Полина его бросила, Коньшин погиб, Касымов вершил государственные дела в Коштырбастане, так что Олег остался в Москве совершенно один. Встречи в кафе на «Пролетарской» без Коньшина утратили для него интерес, Владик был единственным, кто придавал им смысл, и Олег перестал там появляться. К тому же ему нечего было показать приятелям: стихи у него больше не выходили, самообман, необходимый для того, чтобы считать себя поэтом, выдохся, и Печигин решил с поэзией завязывать. Вечерами он сидел теперь дома и без тени прежней увлечённости корпел над переводами, а когда совсем переставало получаться, подолгу смотрел за окно в сумерки, ощущая тяжкую упёртость в себя, словно он вбит в себя, как гвоздь, по самую шляпку, так что любые движения, слова и мысли казались ненужными и пустыми.

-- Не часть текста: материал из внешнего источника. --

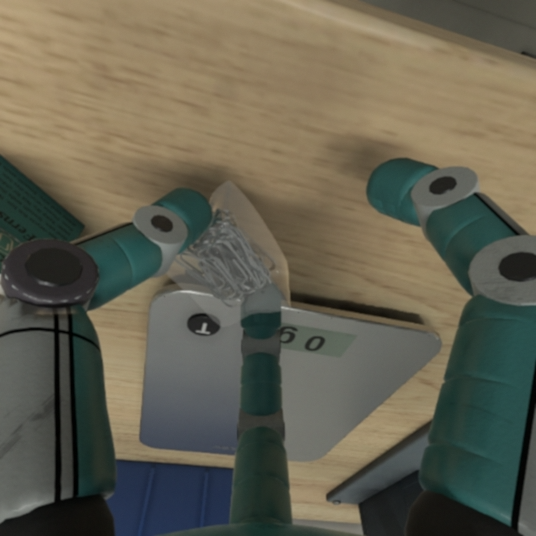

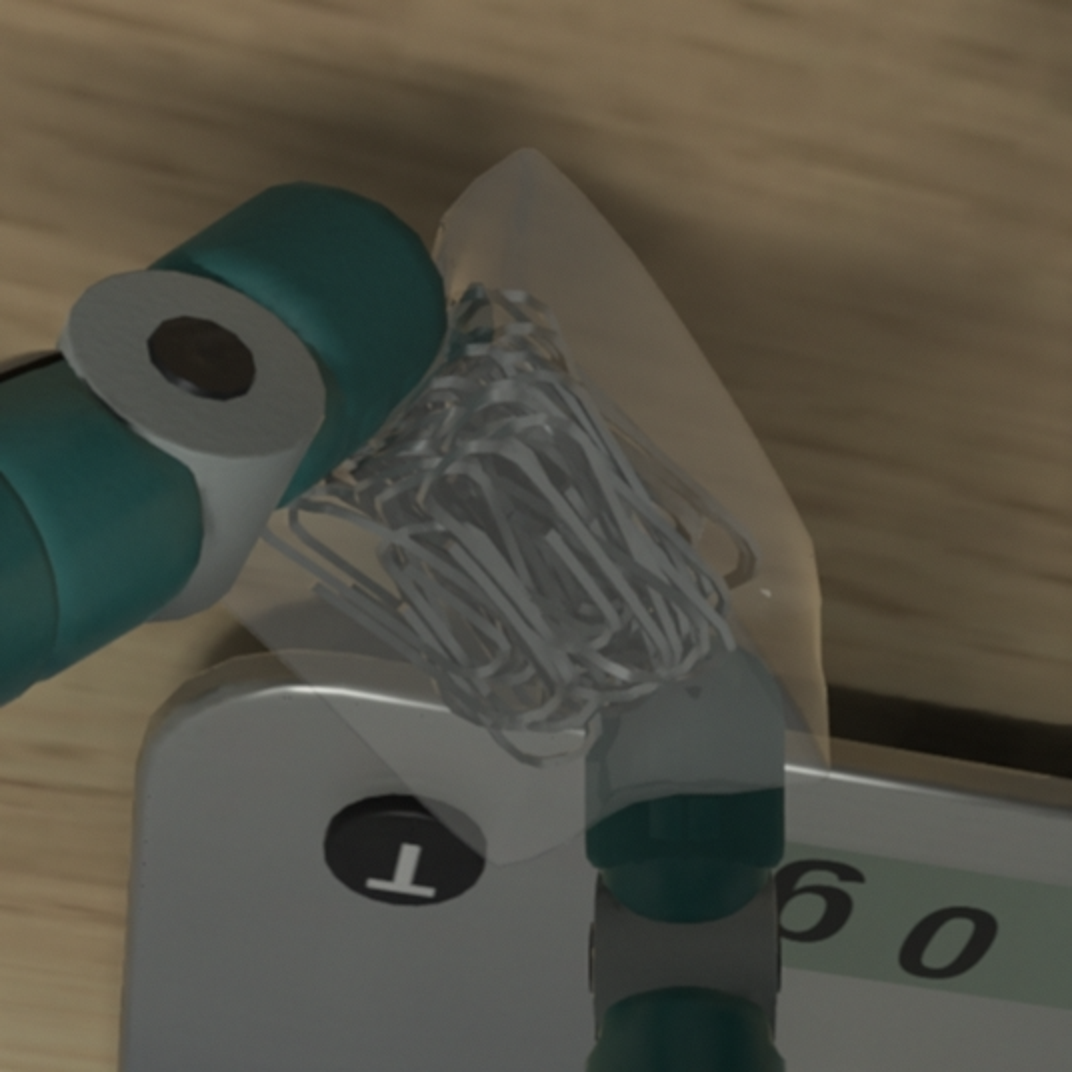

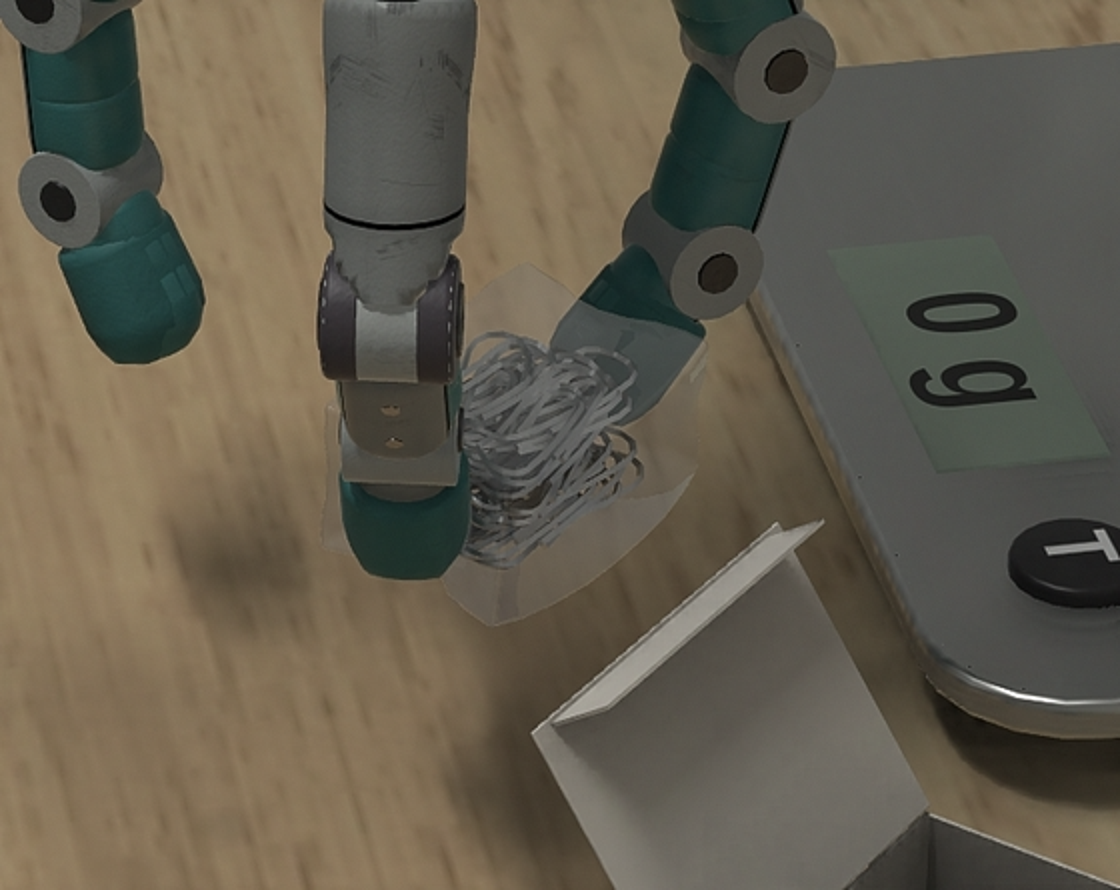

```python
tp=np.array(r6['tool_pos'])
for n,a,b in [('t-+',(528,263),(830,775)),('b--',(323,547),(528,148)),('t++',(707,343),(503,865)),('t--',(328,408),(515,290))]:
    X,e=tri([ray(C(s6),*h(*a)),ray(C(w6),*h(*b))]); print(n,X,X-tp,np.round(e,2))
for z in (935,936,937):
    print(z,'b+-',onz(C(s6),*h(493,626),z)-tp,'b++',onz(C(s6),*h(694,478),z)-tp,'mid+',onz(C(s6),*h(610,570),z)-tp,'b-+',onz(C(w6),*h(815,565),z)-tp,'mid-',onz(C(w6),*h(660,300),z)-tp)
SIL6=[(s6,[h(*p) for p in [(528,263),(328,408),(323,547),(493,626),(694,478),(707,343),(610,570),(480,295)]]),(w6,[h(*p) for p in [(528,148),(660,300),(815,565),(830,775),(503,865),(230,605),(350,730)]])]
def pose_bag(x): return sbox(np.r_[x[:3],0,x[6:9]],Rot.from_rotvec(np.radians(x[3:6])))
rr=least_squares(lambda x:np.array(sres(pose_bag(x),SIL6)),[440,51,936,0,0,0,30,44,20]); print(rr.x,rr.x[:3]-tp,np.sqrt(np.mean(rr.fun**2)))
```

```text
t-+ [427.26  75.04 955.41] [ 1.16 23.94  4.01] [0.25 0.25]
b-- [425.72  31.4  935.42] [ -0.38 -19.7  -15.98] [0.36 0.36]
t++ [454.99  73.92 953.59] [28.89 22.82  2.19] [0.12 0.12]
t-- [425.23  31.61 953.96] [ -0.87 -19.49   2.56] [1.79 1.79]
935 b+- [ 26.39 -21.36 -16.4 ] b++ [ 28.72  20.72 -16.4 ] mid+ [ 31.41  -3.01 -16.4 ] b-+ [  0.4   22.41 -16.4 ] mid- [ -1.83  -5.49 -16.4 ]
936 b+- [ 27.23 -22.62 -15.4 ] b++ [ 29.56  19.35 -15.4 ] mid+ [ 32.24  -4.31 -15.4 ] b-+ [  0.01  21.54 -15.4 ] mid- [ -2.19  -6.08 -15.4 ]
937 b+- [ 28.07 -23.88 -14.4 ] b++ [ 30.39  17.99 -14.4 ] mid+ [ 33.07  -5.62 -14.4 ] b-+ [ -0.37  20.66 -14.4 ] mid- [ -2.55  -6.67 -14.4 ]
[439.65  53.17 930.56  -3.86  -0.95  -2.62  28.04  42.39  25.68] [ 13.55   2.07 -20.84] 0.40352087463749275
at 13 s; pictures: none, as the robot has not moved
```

В такие вечера все вещи, окружавшие Печигина, виделись ему заляпанными бесчисленными отпечатками его прикосновений, любое перемещение, какое можно было сделать в этой комнате, уже было сделано бессчётное количество раз, он исчерпал возможности этого места и свои собственные, ему оставалось только сидеть и глядеть в окно, где в круге света от настольной лампы отражались его лежавшие на столе руки – а за ними не было ничего. Чтобы отразиться целиком, нужно было подвинуться вперед и попасть под свет лампы, но ему не хотелось шевелиться. Зачем? В ранних сумерках за его полупрозрачными руками беззвучно ходила на ветру мокрая чёрная листва, и тишина в комнате постепенно набухала, грозя выдавить изнутри стекла.